Netanyahu asked the chairman of the Jewish Agency for Israel, Natan Sharansky, to examine the issue, the Associated Press reported, citing an unnamed Israeli government official.
The AP quoted Jewish Agency spokesman Benjamin Rutland as saying that Netanyahu told Sharansky that the Western Wall "must remain a source of Jewish unity rather than division."
Earlier this month, four women were detained at the Western Wall by Israeli police for trying to enter the site with prayer shawls to pray with the Women of the Wall organization.
Women of the Wall has held a special prayer service at the holy site almost each month for the last 20 years on Rosh Chodesh, or the beginning of a new Hebrew month, at the back of the women’s section.
Women participating in the Rosh Chodesh service have been arrested nearly every month since June for wearing prayer shawls or for “disturbing public order.”
In 2003, Israel’s Supreme Court upheld a government ban on women wearing tefillin or tallit prayer shawls, or reading from a Torah scroll at the Western Wall.
"On behalf of the 1,700 Conservative rabbis who comprise our movement, the Rabbinical Assembly supports Israel in its efforts to work toward ensuring women’s equality and religious pluralism — both in the most sacred moment of prayer at the Western Wall — and throughout life in Israel.
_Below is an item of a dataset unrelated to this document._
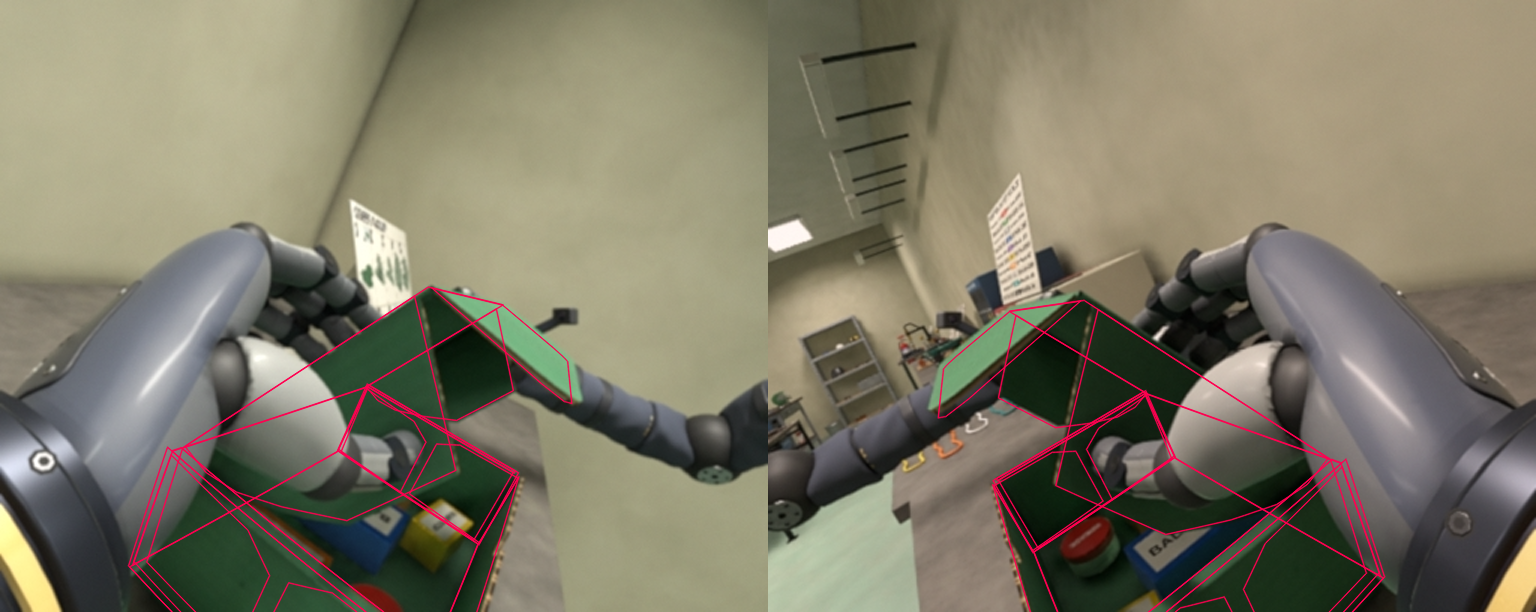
All Jews should feel welcome and be legally permitted to express their Judaism freely at this holy place we all share," Rabbi Julie Schonfeld, executive vice president of the Rabbinical Assembly, the international umbrella organization for Conservative rabbis, said in a statement issued Wednesday.
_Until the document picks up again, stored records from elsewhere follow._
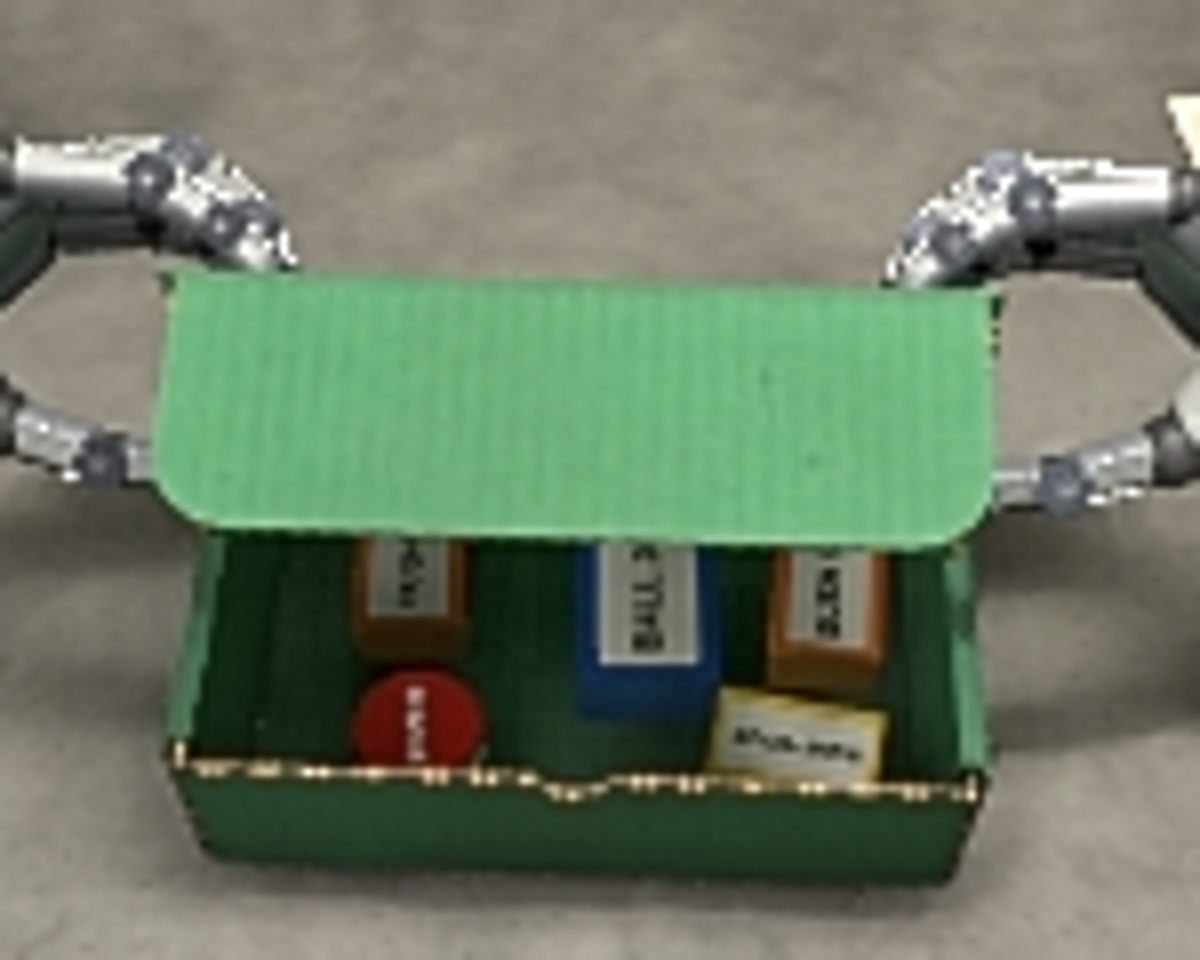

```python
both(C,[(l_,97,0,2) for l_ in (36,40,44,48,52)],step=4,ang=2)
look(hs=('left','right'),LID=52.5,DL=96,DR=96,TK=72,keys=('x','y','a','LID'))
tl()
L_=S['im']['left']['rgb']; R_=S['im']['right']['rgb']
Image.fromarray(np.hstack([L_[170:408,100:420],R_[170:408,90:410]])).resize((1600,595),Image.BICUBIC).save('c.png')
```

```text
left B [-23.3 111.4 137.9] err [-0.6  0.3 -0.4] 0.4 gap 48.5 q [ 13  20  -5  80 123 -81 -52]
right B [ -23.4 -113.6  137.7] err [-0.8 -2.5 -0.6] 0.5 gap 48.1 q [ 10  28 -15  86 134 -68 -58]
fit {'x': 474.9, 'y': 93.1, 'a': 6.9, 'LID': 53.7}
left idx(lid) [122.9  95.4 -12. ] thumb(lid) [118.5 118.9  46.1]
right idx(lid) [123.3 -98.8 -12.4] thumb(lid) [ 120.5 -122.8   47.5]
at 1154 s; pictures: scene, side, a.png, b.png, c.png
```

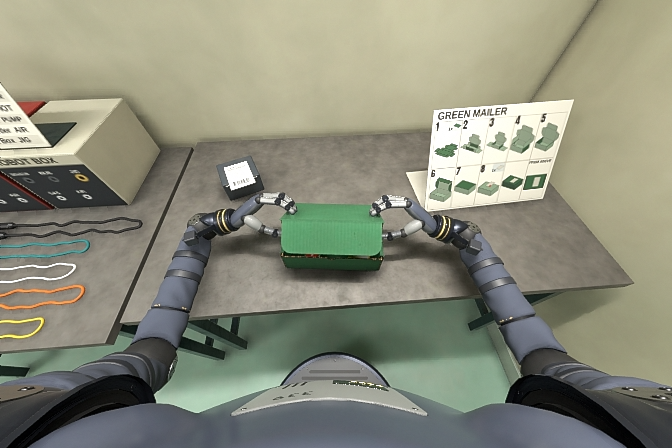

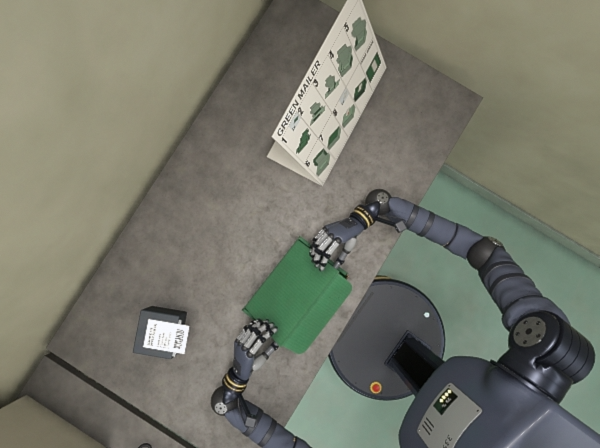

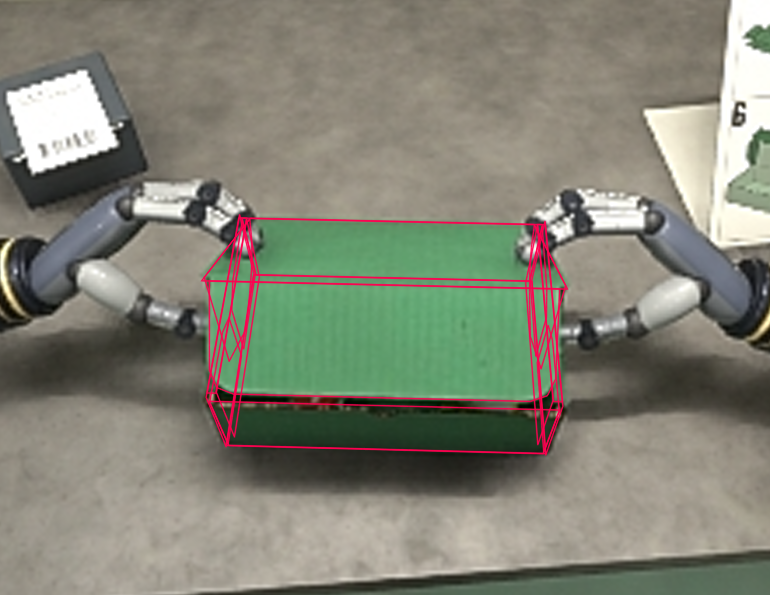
Marcie Natan, national president of Hadassah, the Women’s Zionist Organization of America, said in a statement: "As a member of the Jewish Agency Board of Governors, Hadassah looks forward to participating in this important effort and hopes that a resolution can be reached which will allow all women to pray, individually and collectively, at the Kotel freely, without harassment, and in accordance with their own religious practices."